Clouding of Consciousness - Differentiation

Differentiation

Clouding of consciousness is often confused with dementia-like impairments. Mild cognitive impairment is a dementia-like impairment where one can still function independently in daily affairs. The fundamental difference is that clouding of consciousness involves a disturbance of brain arousal whereas dementia-like impairments usually do not. The terms reversible cognitive deficit or persistent cognitive impairment found in geriatric literature are poorly defined, so it cannot be said whether they are delirium (clouding of consciousness), dementia, a comorbid mixture of both, or something else. Clouding of consciousness is not the same thing as depersonalization even though both sufferers compare their experience to that of a dream. Psychometric tests produce little evidence of a relationship between clouding of consciousness and depersonalization. The thought process abnormalities in clouding of consciousness can range in severity from a sluggishness of thought processes and a mild difficulty to direct thoughts at will to a complete inability to think coherently. This can be confused with the formal thought disorder seen in schizophrenia. The fundamental difference is that clouded patients usually are aware of their incoherence and complain of being “confused”, “unable to think straight”, or “unable to get it together” whereas schizophrenic patients seem little concerned about and oblivious to their incoherence.
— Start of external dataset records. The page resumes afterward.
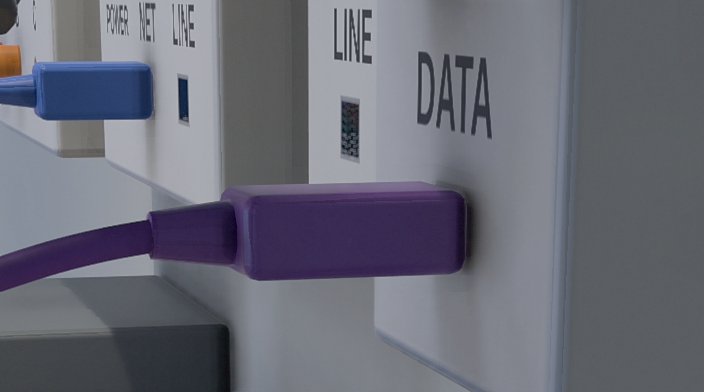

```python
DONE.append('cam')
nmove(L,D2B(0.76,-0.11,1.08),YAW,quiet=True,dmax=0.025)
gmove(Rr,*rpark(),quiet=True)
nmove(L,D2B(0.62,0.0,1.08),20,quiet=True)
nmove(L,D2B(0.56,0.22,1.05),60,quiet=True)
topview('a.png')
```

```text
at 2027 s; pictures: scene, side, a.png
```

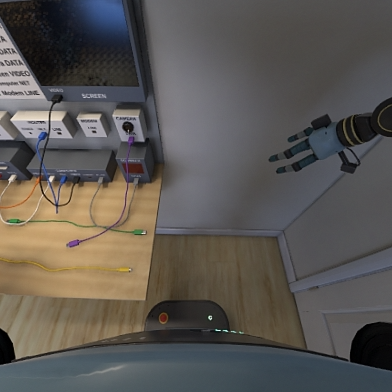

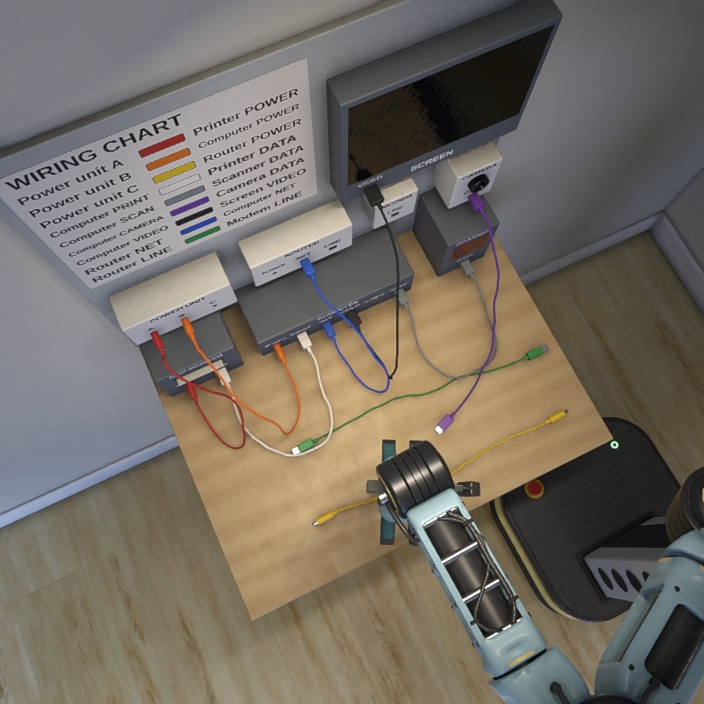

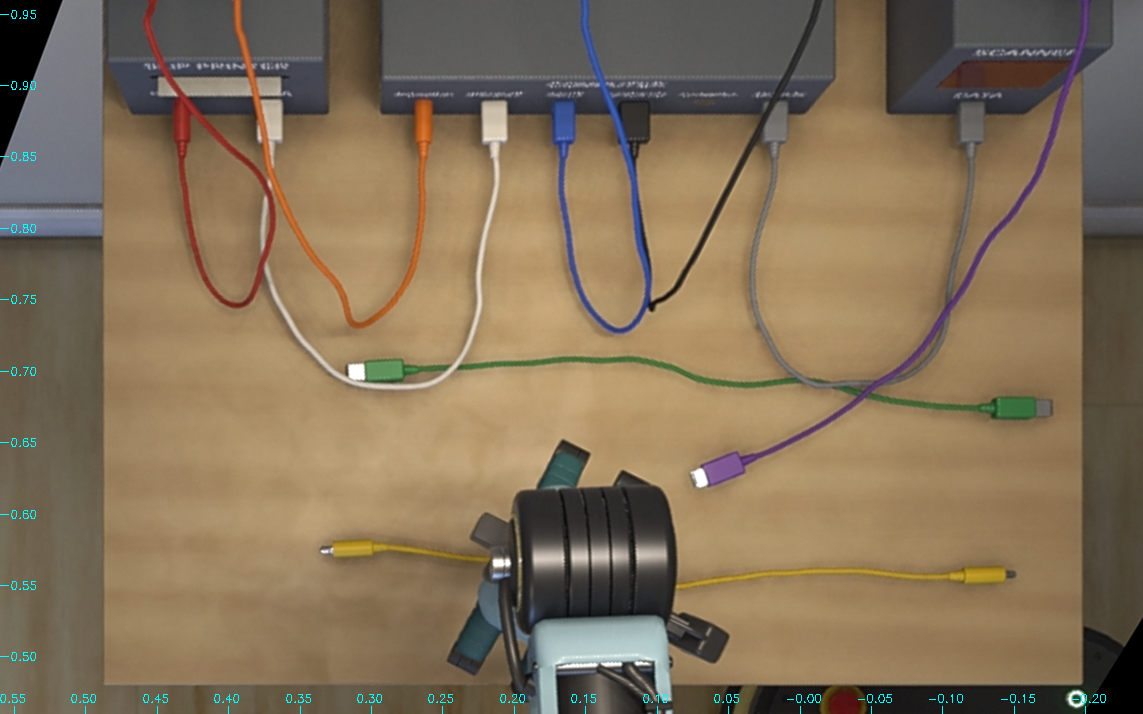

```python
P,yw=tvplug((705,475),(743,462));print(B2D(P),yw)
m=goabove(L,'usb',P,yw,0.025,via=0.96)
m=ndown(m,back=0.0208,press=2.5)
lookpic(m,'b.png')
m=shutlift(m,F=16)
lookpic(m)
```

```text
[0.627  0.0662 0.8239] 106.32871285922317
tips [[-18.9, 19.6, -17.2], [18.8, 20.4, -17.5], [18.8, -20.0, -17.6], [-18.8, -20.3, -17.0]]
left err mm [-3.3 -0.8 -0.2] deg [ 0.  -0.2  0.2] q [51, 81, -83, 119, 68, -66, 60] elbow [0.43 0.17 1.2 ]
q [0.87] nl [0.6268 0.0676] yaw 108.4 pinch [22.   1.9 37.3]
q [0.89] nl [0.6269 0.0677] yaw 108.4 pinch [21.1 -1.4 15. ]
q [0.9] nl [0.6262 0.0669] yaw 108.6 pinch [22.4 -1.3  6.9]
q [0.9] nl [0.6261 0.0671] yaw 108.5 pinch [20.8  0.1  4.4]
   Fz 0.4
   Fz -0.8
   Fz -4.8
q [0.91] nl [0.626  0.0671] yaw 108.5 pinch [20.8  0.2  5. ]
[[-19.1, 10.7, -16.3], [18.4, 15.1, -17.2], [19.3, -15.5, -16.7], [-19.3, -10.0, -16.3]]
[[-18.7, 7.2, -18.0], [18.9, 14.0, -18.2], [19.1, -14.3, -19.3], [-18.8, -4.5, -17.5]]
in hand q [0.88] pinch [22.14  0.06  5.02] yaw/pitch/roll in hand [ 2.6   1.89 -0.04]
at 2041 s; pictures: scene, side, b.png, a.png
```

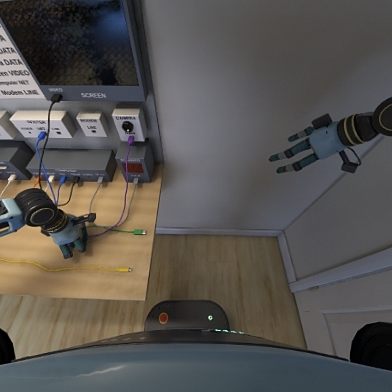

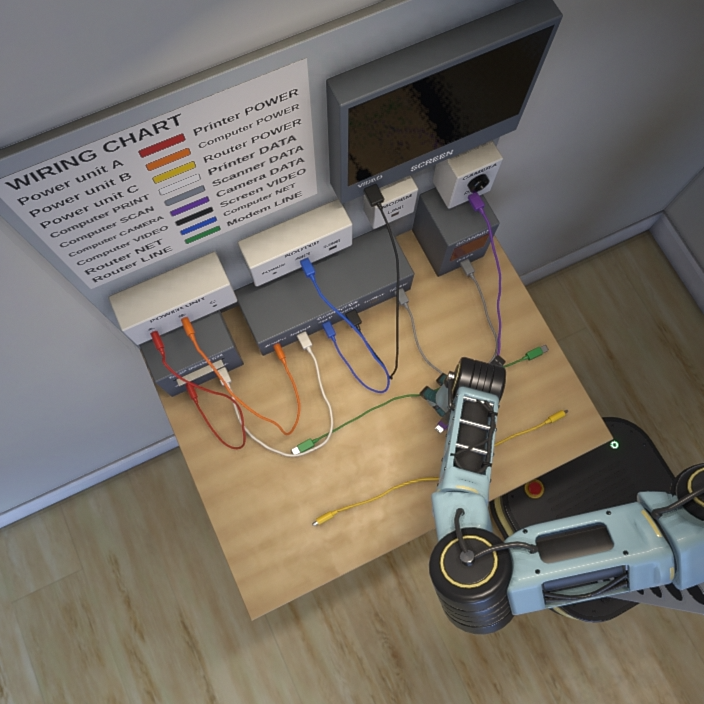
Alternative medicine practitioners popularly use the term brain fog. Some skeptics of alternative medicine say that "it is not clear what the phrase represents", referring to a writer describing bouts of "brain fog" after getting Lyme disease. Conventional medicine recognizes that a characteristic presentation of Lyme disease is clouding of consciousness, which is, of course, also known as mental fog. Perhaps the difference between the word "brain" and the word "mental" is trivial. In alternative medicine, the word "fog" is often confused with the term "fag", which is believed to be an abbreviation for fatigue. Brain fag is a culture-bound syndrome characterized by complaints of the brain being "fatigued" and is not the same thing as brain fog or clouding of consciousness.